Рамон посмотрел на нее с внезапным весельем:

– Эдуардо беспокоится совсем не о том, что ты можешь украсть мою невинность, Кэти. Я потерял ее много лет назад, в ту же ночь, если не ошибаюсь, что и он.

Прелестный подбородок Кэти приподнялся с благовоспитанным безразличием, но ее голос зазвенел от ревности, что доставило удовольствие Рамону, который ожидал именно такой реакции.

– И сколько тебе было лет?

– А вот это тебя не касается, – рассмеялся он.

Глава 17

– Еще раз большое спасибо, – весело воскликнула Кэти. Это было два дня спустя.

Она стерла грязное пятно со щеки, помахала на прощание Рафаэлю, его жене и сыновьям, которые помогали ей убираться, расставлять мебель и вешать занавески – словом, придавать дому жилой вид. Она смотрела, как старый грузовик Рафаэля с грохотом поехал вниз по дороге, а затем повернулась к Габриэле, которая утомленно раскачивалась в кресле.

Они работали с восхода, а сейчас уже приближался вечер.

– Как ты думаешь, Рамон удивится? – спросила Кэти. На ее лице застыло выражение того счастливого изнеможения, которое она заметила и у Габриэлы.

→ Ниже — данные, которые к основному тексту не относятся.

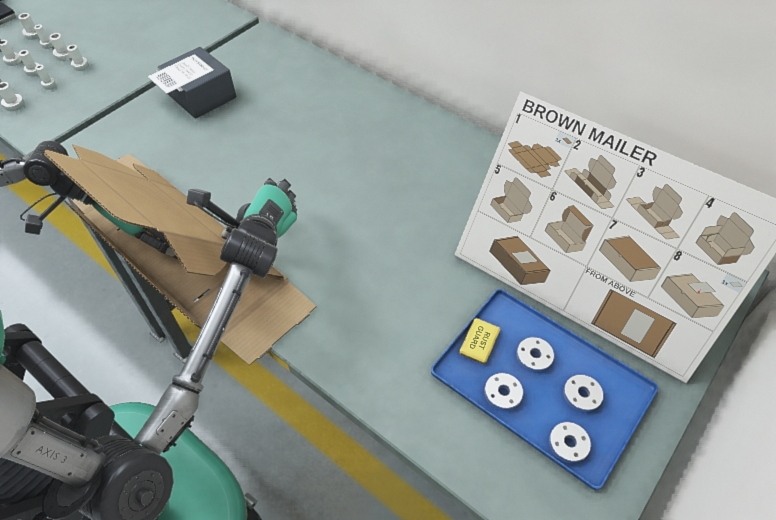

– Будет ли он удивлен? – повторила Габриэла, и ее темные глаза вспыхнули от веселья. – Два дня назад здесь работали рабочие и дом был пустым. Вечером, когда Рамон увидит, что мебель стоит на месте, кровать собрана и даже свечи и льняные скатерти украшают кухонный стол, он просто не поверит своим глазам!

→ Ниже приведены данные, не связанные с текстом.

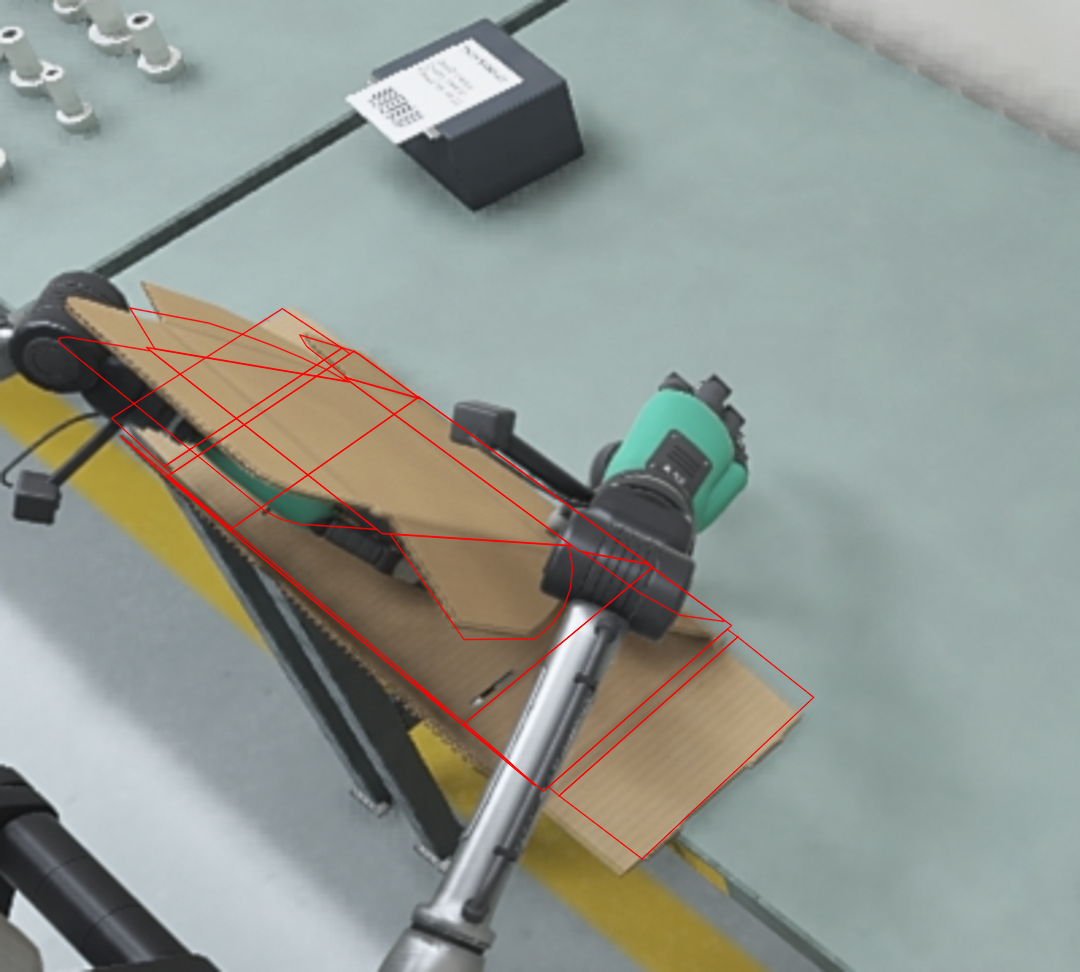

– Надеюсь, что ты права, – с оттенком гордости сказала Кэти. – Я говорила ему, что этот дом сможет стать прелестным, но он мне не верил.

– Прелестным? – Габриэла, тряхнув головой и забрав сумочку, направилась к двери. – Он потрясающий! Кэти, у тебя просто талант декоратора!

Глядя на нее, Кэти вспомнила о тех бесчисленных милях, которые они проехали вместе, о бесконечных покупках, которые они сделали, об утомительных часах, проведенных в поисках этих вещей. Несмотря ни на что, Габриэла оставалась бодрой и готовой поддержать ее в трудную минуту.

– Габи, – мягко сказала Кэти, захваченная волной любви и признательности, – а у тебя великий талант – талант быть другом.

Улыбка осветила лицо Габриэлы.

– Странно, не так ли, это сходство между нами? Мы знакомы каких-то одиннадцать дней, а ты мне как сестра.

Две женщины застенчиво улыбнулись друг другу. В конце дня они распили бутылку вина, чтобы снять усталость. Теперь им было легко сказать то, что они чувствовали, но о чем молчали. Габриэла ушла домой.